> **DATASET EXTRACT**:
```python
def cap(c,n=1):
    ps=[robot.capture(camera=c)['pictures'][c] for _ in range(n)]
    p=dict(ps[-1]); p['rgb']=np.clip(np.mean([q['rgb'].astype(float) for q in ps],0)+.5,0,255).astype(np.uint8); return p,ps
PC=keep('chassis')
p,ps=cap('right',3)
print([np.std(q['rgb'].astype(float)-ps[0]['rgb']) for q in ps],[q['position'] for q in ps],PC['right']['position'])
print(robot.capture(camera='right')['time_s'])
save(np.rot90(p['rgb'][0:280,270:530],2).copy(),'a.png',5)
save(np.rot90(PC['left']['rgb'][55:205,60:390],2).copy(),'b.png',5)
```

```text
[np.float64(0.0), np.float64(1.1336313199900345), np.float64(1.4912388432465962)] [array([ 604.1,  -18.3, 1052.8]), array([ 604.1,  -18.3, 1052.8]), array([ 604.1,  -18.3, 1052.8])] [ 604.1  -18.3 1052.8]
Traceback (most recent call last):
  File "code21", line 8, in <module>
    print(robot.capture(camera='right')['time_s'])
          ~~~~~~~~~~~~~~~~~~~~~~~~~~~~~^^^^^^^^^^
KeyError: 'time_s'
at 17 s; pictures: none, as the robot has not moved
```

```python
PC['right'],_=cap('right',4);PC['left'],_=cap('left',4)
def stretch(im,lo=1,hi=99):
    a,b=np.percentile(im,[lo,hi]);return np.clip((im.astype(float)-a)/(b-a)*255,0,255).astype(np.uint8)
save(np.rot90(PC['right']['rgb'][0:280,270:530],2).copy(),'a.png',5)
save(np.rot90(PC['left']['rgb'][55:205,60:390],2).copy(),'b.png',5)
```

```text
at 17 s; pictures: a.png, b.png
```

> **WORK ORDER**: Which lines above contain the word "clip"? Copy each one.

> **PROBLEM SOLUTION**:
    p=dict(ps[-1]); p['rgb']=np.clip(np.mean([q['rgb'].astype(float) for q in ps],0)+.5,0,255).astype(np.uint8); return p,ps
    a,b=np.percentile(im,[lo,hi]);return np.clip((im.astype(float)-a)/(b-a)*255,0,255).astype(np.uint8)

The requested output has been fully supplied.